Kinda in the process of understanding

Algebra isn't really my strong suit

If I asked you $a^2 * a^4$ what's the answer?

TooManyCooks

it would be $a^6$

Potato_Fries

Good. What if I asked $(a^2)^3$

TooManyCooks

It would be $a^6$

Potato_Fries

Cool. How about $(a^4)^{1/2}$

TooManyCooks

$a^2$

Potato_Fries

Okay so you're fine then if I say $(a^{1/2})^2 = a^1 = a$?

TooManyCooks

Yes

Then $(1-x^2) = (1-x^2)^{1/2} * (1-x^2)^{1/2}$

TooManyCooks

Don't understand why the two are being multiplied together

Do you agree that $a*a = a^2$?

TooManyCooks

Yes

So how is this different: $(1-x^2) = (1-x^2)^{1/2} * (1-x^2)^{1/2}$

TooManyCooks

Would that make $(1-x^2)^2$?

Potato_Fries

Wouldn't *

Since 1+1?

I'm multiplying exponents of 1/2 though

so it's 1/2 + 1/2

Oh, my mistake, I was adding it with x's square

I'm a bit sleepy, sorry ;)

Yes, I do agree with your equation

Okay so let's call (1-x^2)^{1/2} = c just to simplify the notation

Ok

Your original problem has this form $\frac{c + \frac{x^2}{c}}{c^2}$

TooManyCooks

Correct

Good

Now, I asked you to multiply and divide by c

$\frac{c + \frac{x^2}{c}}{c^2} \frac{c}{c}$

TooManyCooks

Can you simplify that for me??

Do I cancel c with c?

Just give me an expression

I don't know what you mean exactly

Is this right?

You can cancel like that

$\frac{c(c + \frac{x^2}{c})}{c^3}$

TooManyCooks

That's what you have

right now

I just need you to simplify

I don't want a 1/c

on that x^2

So no canceling yet?

The only thing that should cancel is that c right below x^2

Everything else is your usual algebra

So I have this now, what do I do with it?

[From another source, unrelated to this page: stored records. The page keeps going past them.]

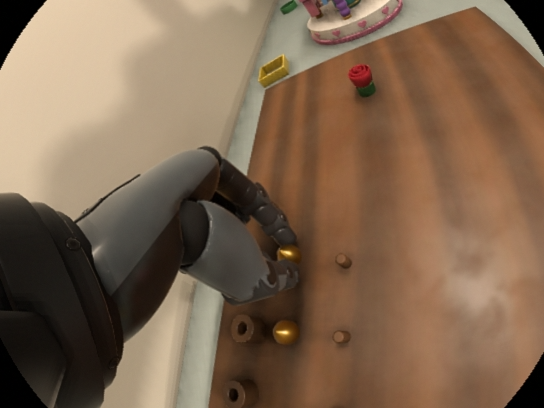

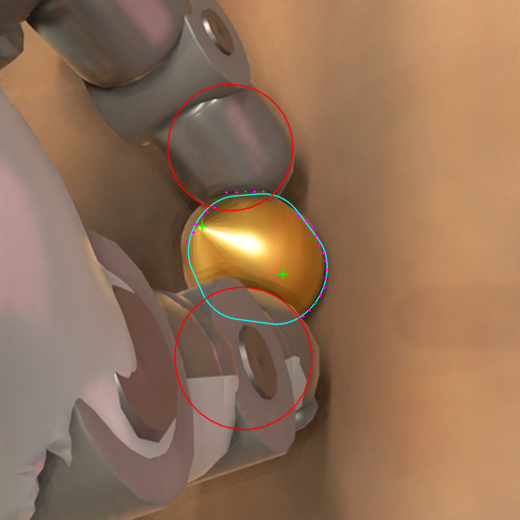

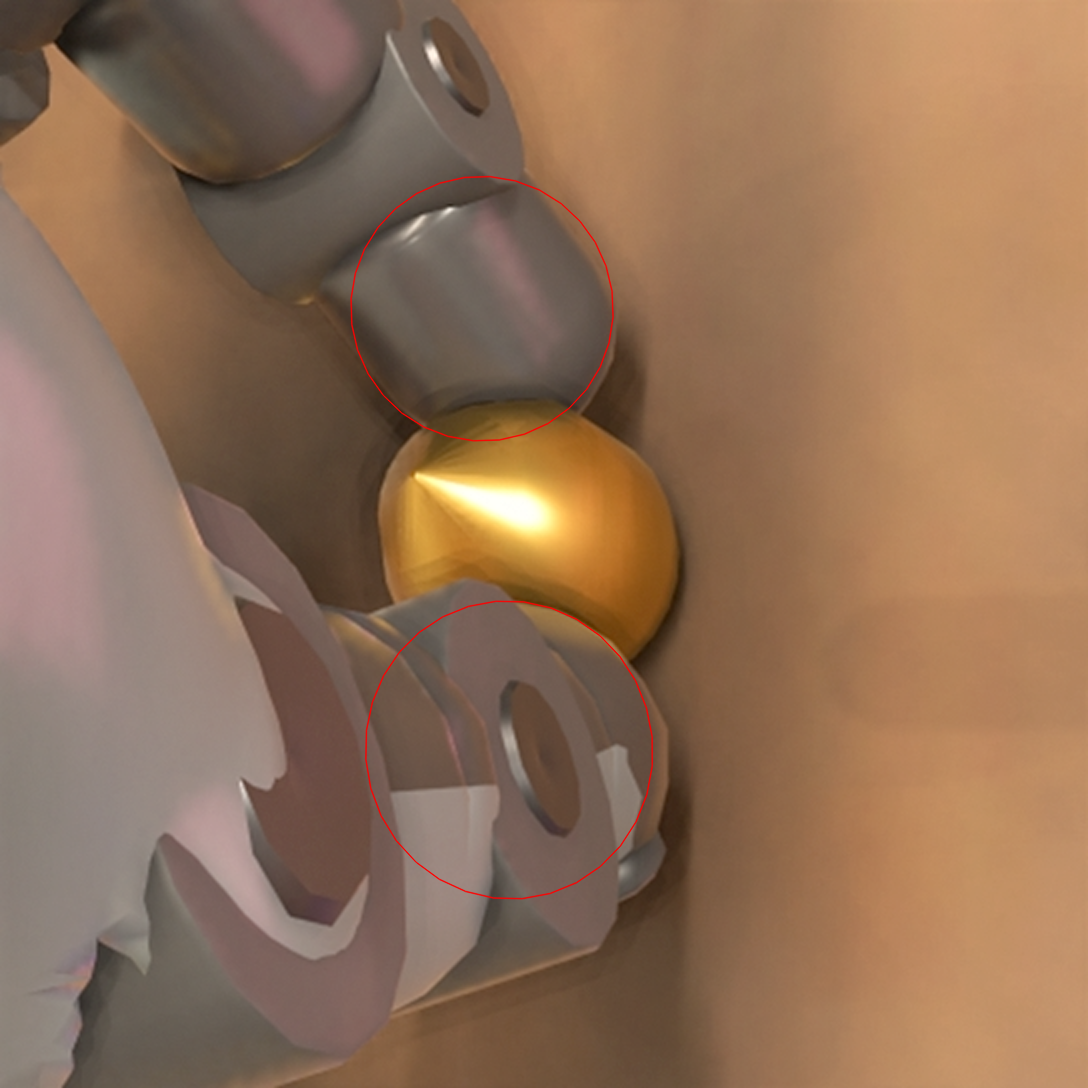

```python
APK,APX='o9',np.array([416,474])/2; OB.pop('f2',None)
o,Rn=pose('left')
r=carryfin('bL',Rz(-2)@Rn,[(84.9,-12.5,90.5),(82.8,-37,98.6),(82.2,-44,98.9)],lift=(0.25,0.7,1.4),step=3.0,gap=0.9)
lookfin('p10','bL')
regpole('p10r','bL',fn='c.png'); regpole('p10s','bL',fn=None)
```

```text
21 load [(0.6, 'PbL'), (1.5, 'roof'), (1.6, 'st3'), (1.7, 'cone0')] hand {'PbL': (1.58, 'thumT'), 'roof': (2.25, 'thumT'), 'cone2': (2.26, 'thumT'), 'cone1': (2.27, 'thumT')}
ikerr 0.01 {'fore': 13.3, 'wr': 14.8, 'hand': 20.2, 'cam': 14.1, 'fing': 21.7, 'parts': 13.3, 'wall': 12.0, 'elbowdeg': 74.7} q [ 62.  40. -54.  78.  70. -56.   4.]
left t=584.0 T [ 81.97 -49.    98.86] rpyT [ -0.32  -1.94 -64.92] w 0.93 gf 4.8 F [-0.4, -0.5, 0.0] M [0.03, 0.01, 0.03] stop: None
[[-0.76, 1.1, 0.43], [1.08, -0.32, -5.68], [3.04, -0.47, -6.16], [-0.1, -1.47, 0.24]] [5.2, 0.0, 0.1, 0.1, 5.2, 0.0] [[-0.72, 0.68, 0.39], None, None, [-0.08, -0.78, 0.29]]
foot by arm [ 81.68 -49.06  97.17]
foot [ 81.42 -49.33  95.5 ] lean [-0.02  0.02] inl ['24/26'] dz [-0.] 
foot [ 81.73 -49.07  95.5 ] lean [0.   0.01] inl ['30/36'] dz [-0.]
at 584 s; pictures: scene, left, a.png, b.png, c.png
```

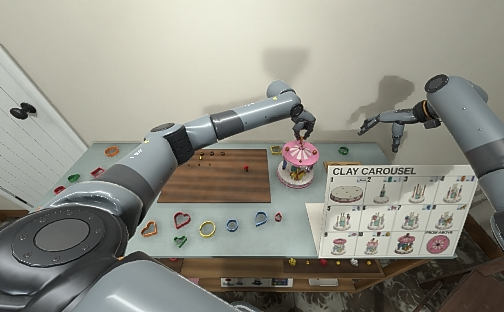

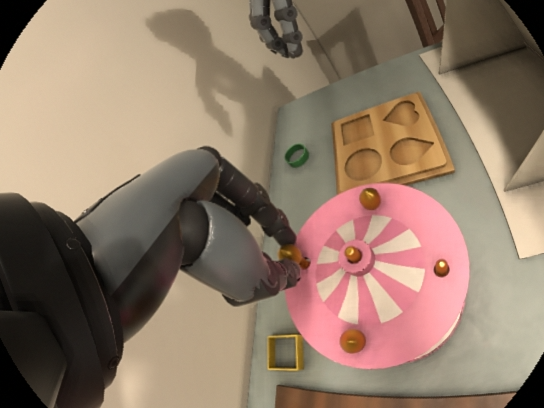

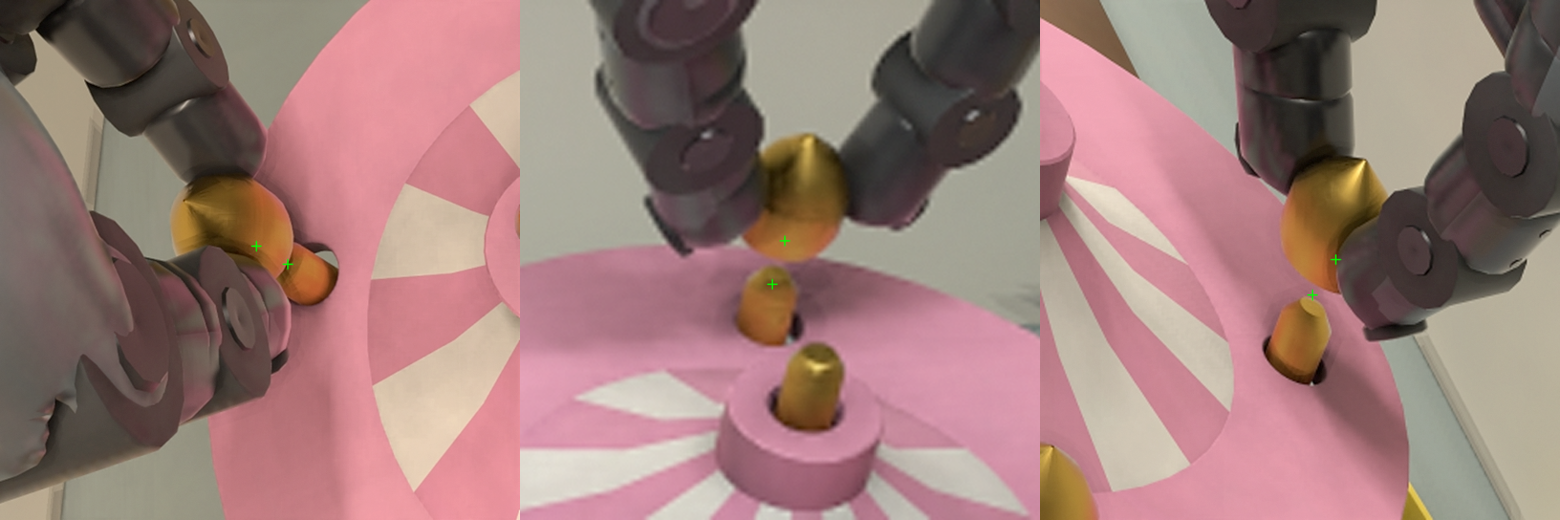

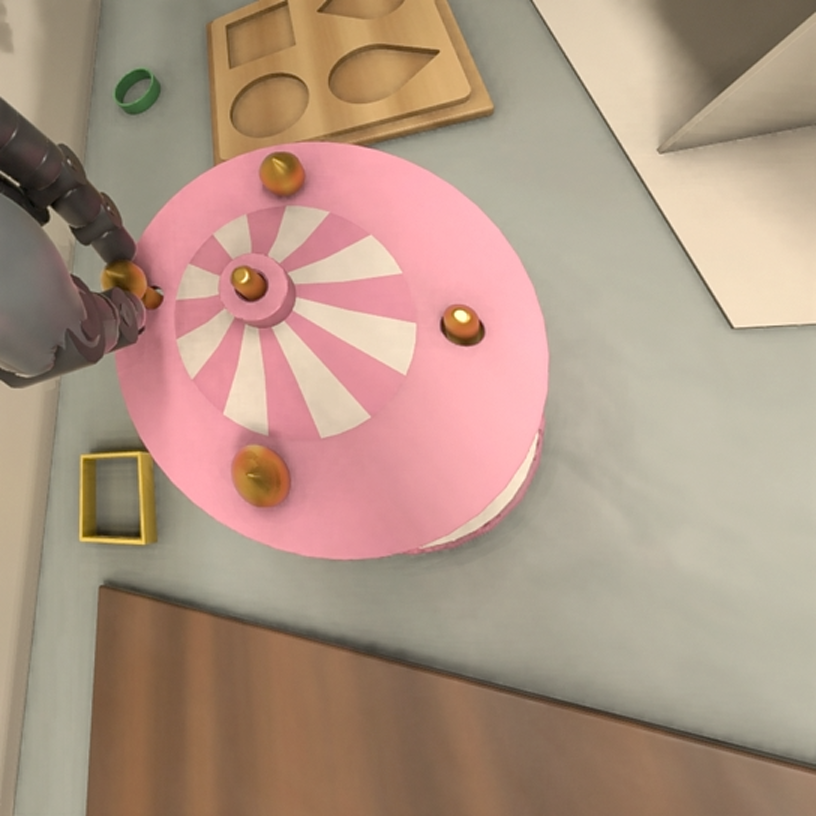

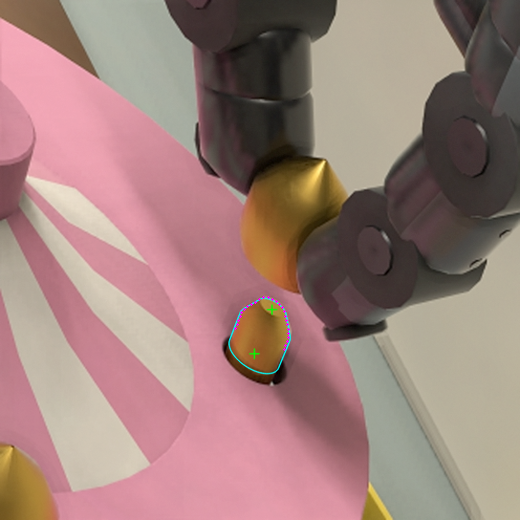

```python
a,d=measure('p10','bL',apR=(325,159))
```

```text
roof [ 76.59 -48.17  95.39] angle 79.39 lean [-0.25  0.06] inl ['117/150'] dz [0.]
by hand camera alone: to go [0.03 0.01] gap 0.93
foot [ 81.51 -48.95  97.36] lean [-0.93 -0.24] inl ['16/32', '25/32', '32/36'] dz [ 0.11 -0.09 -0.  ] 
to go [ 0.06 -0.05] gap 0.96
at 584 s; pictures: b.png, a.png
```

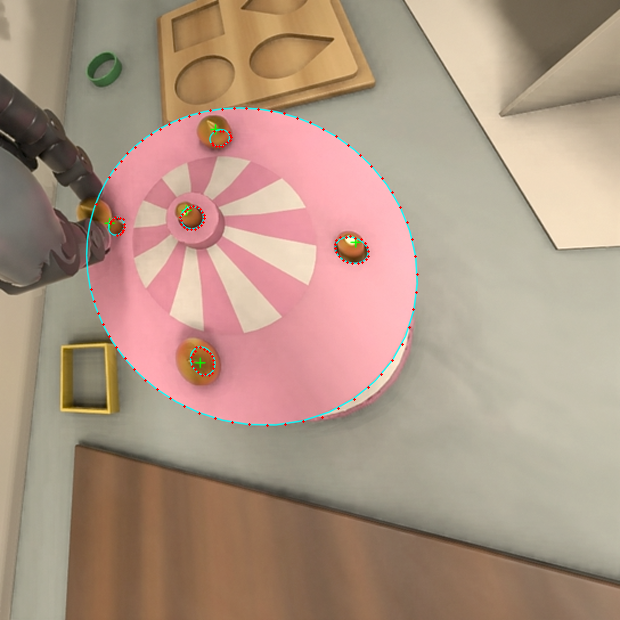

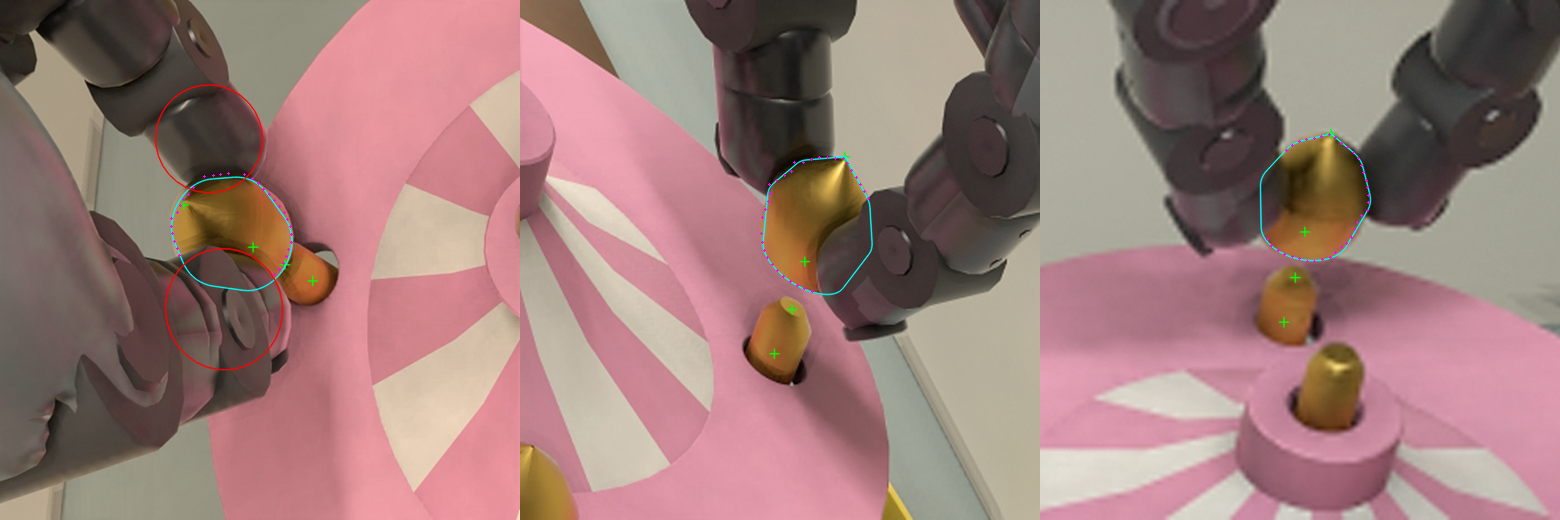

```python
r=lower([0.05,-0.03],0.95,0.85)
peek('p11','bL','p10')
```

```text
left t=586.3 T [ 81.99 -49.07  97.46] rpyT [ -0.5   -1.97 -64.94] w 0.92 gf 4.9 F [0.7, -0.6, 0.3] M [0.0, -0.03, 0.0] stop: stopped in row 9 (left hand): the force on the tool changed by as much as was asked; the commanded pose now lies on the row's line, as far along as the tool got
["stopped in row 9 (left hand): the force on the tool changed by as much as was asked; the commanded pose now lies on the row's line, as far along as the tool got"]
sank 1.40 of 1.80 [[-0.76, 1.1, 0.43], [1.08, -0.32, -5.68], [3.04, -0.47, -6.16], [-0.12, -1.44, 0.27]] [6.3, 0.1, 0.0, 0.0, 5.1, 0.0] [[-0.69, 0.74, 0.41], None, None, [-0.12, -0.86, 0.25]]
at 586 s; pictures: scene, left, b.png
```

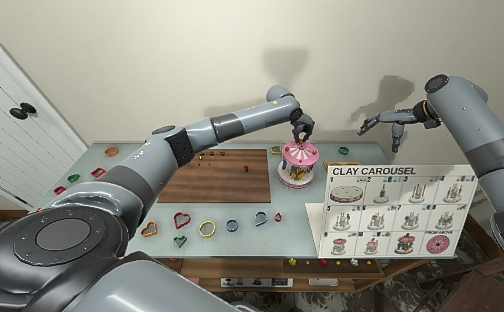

I want you to bring the c inside the parenthesis

So multiply c with the terms inside the brackets?

Whatever you think is right

Great

so what is c^2

Do you remember?

(1-x^2)?

Perfect

Now plug that in

What do you get?

As in replace the c with the actual terms?

yes

Good job

So what's the final answer?

That?

Idk

I don't think I can cancel them

You have 1 - x^2 + x^2

Yes?

Wait that's the answer?

How?

I never said anything about a final answer

What did you get?

Wait, since it's division

That means 2/2 - 3/2 no?

Ignore the division

I want you to focus on the numerator

I'm not sure what I can do with the numerator at this point?

maybe this will help

I open the brackets right?

I need to go to bed. I'm way too sleep deprived on a saturday

Is this right?

Yes

That's the final answer right?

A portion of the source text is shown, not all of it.